= Action for Rescuing Indonesia Coalition =

Indonesian political pressure group

The Action for Rescuing Indonesia Coalition (Indonesian: Koalisi Aksi Menyelamatkan Indonesia, KAMI) is an Indonesian conservative political pressure group founded on 18 August 2020 in Taman Proklamasi, Jakarta. The group has claimed itself as a “moral movement”. It was founded by Ahmad Yani, Rocky Gerung, Din Syamsuddin, Gatot Nurmantyo, Rochmad Wahab, Meutia Farida Hatta, Malam Sambat Kaban, Said Didu, Refly Harun, Ichsanuddin Noorsy, Lieus Sungkharisma, Jumhur Hidayat, Abdullah Hehamahua, and Amien Rais. It is described as a right-wing, populist, traditionalist conservative, elitist, extra-parliamentary, non-partisan pressure group due to being founded by right-wing politicians and former generals who previously supported Prabowo Subianto during the 2019 presidential election (although most of the figures were politically independent from Indonesian political parties at that time). The group is also supported by members of the Islamic Defenders Front (Indonesian: Front Pembela Islam, FPI).

The group was born as a result of the nearly uninhibited power gained by Joko Widodo in his second term of presidency and weak opposition in People's Representative Council as a result of success of Joko Widodo in winning the election, defending his presidency, and successfully pulling large parties formerly opposed him.

KAMI does not intend to be a political party. Despite this, it has mounted opposition against Joko Widodo and criticized his policies since its formation. In addition, members of the coalition entered and unilaterally hijacked the Masyumi Party revival preparatory process that was already in the midway did by the Investigating Committee for Foundation of Islamic Ideological Parties/Preparatory Committee for Foundation of Islamic Ideological Parties (Indonesian: Badan Penyelidik Usaha-Usaha Persiapan Pendirian Partai Islam Ideologis/Panitia Persiapan Pendirian Partai Islam Ideologis, BPU-PPPII/P4II) group. This led to a breakdown of the preparatory group and the formation of the Masyumi Reborn Party. Several faithful members of the preparatory group later founded the Indonesian People's Da'wah Party. Either unknown to them and the Masyumi Reborn Party or not, the preparatory group actually are Jemaah Islamiyah members in disguise, and on 16 November 2021, the Indonesian People's Da'wah Party suffered crackdown and became the center of the scandal.

Since the group came from various political background and ideologies but with same goal to topple Joko Widodo from presidency, the group much likely an "Anti-Joko Widodo movement".

== Controversies ==
KAMI has been criticized for continuously spreading distrust and skepticism against the ruling government and its policies to combat the COVID-19 pandemic in Indonesia.

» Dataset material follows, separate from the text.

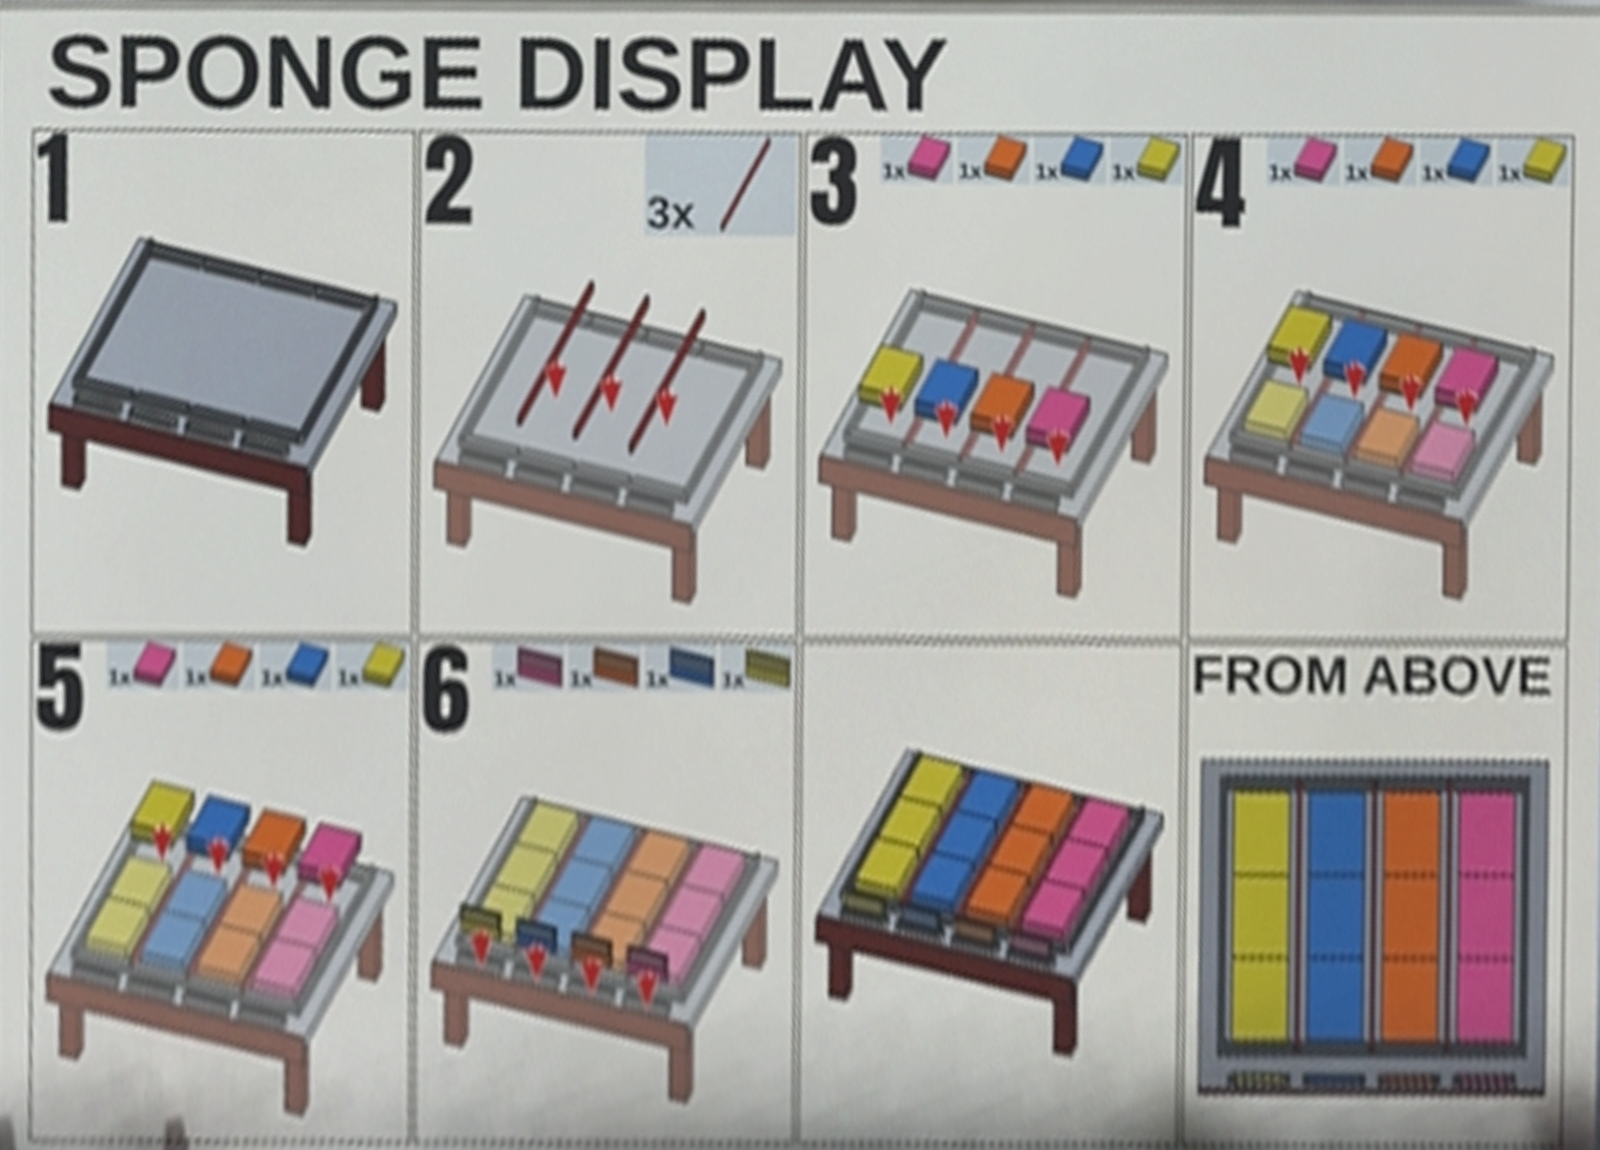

The group was accused of piggybacking the Indonesia omnibus law protests by an unknown pro-government group in an anti-KAMI banner they installed in Jakarta on 12 October 2020. On 13 October 2020, three KAMI central committee members were arrested by police under suspicion of spreading misinformation.

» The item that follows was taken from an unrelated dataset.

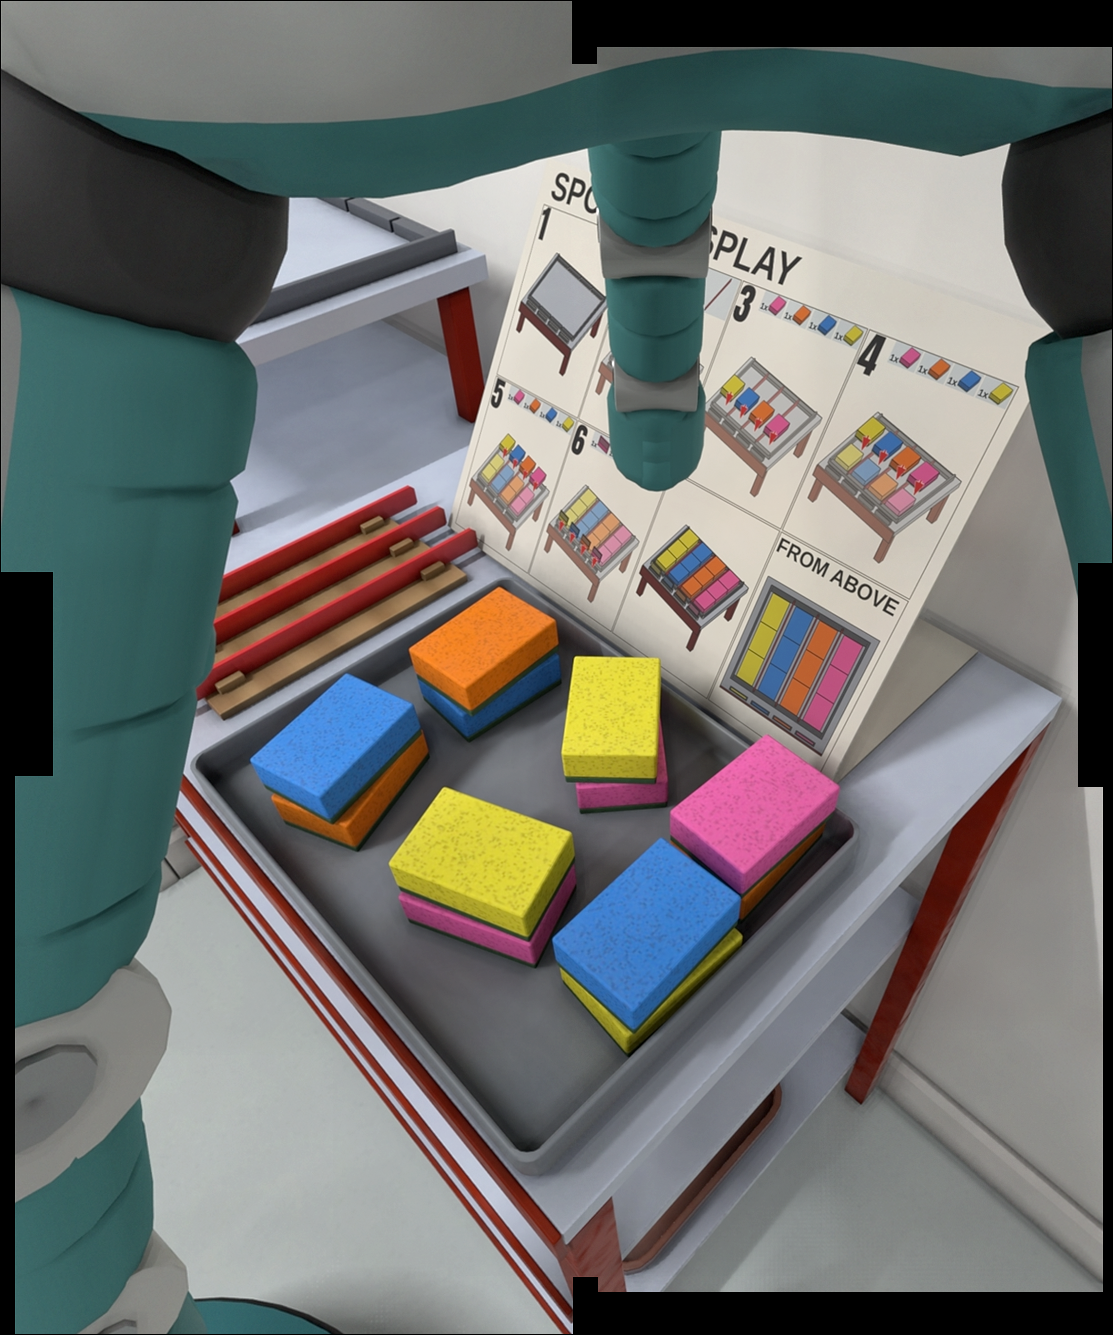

KAMI attempted to push the People's Consultative Assembly into holding a special session to fire Joko Widodo from the presidency. As a result, members of People's Consultative Assembly and political experts criticized KAMI.

KAMI supported the Islamic Defenders Front (FPI) and its Revolusi Akhlak (Indonesian: Moral Revolution) program in an attempt to topple the current ruling government, deemed "immoral" and worth toppling to "save Indonesia". This expression of support was announced by KAMI before the FPI was forcefully disbanded on 30 December 2020.

KAMI also alleged that communists had infiltrated the Indonesian National Armed Forces, and are attempting to rewrite a false version of history, erasing the legacies of Suharto and memorials to the victims of the 30 September Movement. Gatot Nurmantyo, a member of KAMI central committee, cites the demolition of the statues of Suharto and other generals on the Kostrad headquarters. In fact, the statues were removed by the sculptor due to personal religious reasons. As the result of the slanderous allegation launching, People's Representative Council requested that Gatot take responsibility for his statements and asked him to present his proofs of communist return in Indonesia. Academics and historians also urged Gatot to deliver his proofs to the Indonesian National Armed Forces, National Police, Ministry of Defense, and Coordinating Ministry for Political, Legal, and Security Affairs for clarification, given Gatot is a former Commander of the Indonesian National Armed Forces, which made him an honorable person.

== Opposition ==
A pro-government extra-parliamentary mass organization, Unanimous Homeland Unity for Indonesia our Homeland (Indonesian: Kebijakan Kerapatan Indonesia Tanah Air, KITA), was launched on 9 September 2020 in Bandung by Maman Imanulhaq, a modernist pluralist kyai from West Java, Nahdlatul Ulama activist, and politically affiliated with National Awakening Party. The movement is a counter-movement against KAMI negativism and pessimism.